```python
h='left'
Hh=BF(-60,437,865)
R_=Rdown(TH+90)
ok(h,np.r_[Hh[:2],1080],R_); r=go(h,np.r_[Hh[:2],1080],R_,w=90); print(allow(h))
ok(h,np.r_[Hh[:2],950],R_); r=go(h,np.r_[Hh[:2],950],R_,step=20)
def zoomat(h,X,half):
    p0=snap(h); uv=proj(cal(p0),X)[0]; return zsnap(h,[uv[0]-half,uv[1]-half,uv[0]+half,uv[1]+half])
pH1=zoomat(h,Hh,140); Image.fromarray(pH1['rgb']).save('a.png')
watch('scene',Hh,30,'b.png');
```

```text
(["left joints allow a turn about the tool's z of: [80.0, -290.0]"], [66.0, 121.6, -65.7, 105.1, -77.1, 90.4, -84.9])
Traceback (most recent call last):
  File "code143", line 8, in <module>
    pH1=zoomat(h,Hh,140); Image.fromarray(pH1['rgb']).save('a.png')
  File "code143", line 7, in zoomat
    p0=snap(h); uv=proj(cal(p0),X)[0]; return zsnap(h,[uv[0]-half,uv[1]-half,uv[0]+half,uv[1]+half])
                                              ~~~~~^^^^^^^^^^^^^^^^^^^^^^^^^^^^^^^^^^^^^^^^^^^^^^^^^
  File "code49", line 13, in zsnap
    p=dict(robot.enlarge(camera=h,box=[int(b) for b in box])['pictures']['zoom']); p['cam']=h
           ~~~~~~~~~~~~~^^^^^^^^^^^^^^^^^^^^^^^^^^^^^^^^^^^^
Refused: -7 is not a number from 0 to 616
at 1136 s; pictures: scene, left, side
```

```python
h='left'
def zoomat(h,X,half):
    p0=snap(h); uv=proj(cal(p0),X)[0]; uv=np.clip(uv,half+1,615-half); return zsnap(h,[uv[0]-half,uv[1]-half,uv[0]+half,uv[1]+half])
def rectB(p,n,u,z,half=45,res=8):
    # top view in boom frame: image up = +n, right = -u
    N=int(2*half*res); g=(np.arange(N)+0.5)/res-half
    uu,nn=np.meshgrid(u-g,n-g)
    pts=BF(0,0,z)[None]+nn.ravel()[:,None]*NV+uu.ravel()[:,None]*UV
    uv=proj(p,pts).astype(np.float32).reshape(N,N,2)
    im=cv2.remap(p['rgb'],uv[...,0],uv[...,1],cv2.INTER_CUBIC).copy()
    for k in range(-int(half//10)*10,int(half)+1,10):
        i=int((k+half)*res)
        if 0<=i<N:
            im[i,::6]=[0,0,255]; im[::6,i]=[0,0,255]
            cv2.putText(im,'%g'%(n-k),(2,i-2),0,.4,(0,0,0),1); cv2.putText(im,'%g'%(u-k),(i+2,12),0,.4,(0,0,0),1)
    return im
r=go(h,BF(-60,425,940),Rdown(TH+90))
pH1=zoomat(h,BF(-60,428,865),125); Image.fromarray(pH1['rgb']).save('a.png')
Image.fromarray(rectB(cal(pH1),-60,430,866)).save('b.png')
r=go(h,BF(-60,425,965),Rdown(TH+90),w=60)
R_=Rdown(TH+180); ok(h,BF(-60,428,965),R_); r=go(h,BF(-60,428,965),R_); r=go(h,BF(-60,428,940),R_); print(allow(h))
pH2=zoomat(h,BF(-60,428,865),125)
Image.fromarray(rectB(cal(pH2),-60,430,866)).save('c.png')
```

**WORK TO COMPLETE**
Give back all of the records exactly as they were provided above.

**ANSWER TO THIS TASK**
```python
h='left'
Hh=BF(-60,437,865)
R_=Rdown(TH+90)
ok(h,np.r_[Hh[:2],1080],R_); r=go(h,np.r_[Hh[:2],1080],R_,w=90); print(allow(h))
ok(h,np.r_[Hh[:2],950],R_); r=go(h,np.r_[Hh[:2],950],R_,step=20)
def zoomat(h,X,half):
    p0=snap(h); uv=proj(cal(p0),X)[0]; return zsnap(h,[uv[0]-half,uv[1]-half,uv[0]+half,uv[1]+half])
pH1=zoomat(h,Hh,140); Image.fromarray(pH1['rgb']).save('a.png')
watch('scene',Hh,30,'b.png');
```

```text
(["left joints allow a turn about the tool's z of: [80.0, -290.0]"], [66.0, 121.6, -65.7, 105.1, -77.1, 90.4, -84.9])
Traceback (most recent call last):
  File "code143", line 8, in <module>
    pH1=zoomat(h,Hh,140); Image.fromarray(pH1['rgb']).save('a.png')
  File "code143", line 7, in zoomat
    p0=snap(h); uv=proj(cal(p0),X)[0]; return zsnap(h,[uv[0]-half,uv[1]-half,uv[0]+half,uv[1]+half])
                                              ~~~~~^^^^^^^^^^^^^^^^^^^^^^^^^^^^^^^^^^^^^^^^^^^^^^^^^
  File "code49", line 13, in zsnap
    p=dict(robot.enlarge(camera=h,box=[int(b) for b in box])['pictures']['zoom']); p['cam']=h
           ~~~~~~~~~~~~~^^^^^^^^^^^^^^^^^^^^^^^^^^^^^^^^^^^^
Refused: -7 is not a number from 0 to 616
at 1136 s; pictures: scene, left, side
```

```python
h='left'
def zoomat(h,X,half):
    p0=snap(h); uv=proj(cal(p0),X)[0]; uv=np.clip(uv,half+1,615-half); return zsnap(h,[uv[0]-half,uv[1]-half,uv[0]+half,uv[1]+half])
def rectB(p,n,u,z,half=45,res=8):
    # top view in boom frame: image up = +n, right = -u
    N=int(2*half*res); g=(np.arange(N)+0.5)/res-half
    uu,nn=np.meshgrid(u-g,n-g)
    pts=BF(0,0,z)[None]+nn.ravel()[:,None]*NV+uu.ravel()[:,None]*UV
    uv=proj(p,pts).astype(np.float32).reshape(N,N,2)
    im=cv2.remap(p['rgb'],uv[...,0],uv[...,1],cv2.INTER_CUBIC).copy()
    for k in range(-int(half//10)*10,int(half)+1,10):
        i=int((k+half)*res)
        if 0<=i<N:
            im[i,::6]=[0,0,255]; im[::6,i]=[0,0,255]
            cv2.putText(im,'%g'%(n-k),(2,i-2),0,.4,(0,0,0),1); cv2.putText(im,'%g'%(u-k),(i+2,12),0,.4,(0,0,0),1)
    return im
r=go(h,BF(-60,425,940),Rdown(TH+90))
pH1=zoomat(h,BF(-60,428,865),125); Image.fromarray(pH1['rgb']).save('a.png')
Image.fromarray(rectB(cal(pH1),-60,430,866)).save('b.png')
r=go(h,BF(-60,425,965),Rdown(TH+90),w=60)
R_=Rdown(TH+180); ok(h,BF(-60,428,965),R_); r=go(h,BF(-60,428,965),R_); r=go(h,BF(-60,428,940),R_); print(allow(h))
pH2=zoomat(h,BF(-60,428,865),125)
Image.fromarray(rectB(cal(pH2),-60,430,866)).save('c.png')
```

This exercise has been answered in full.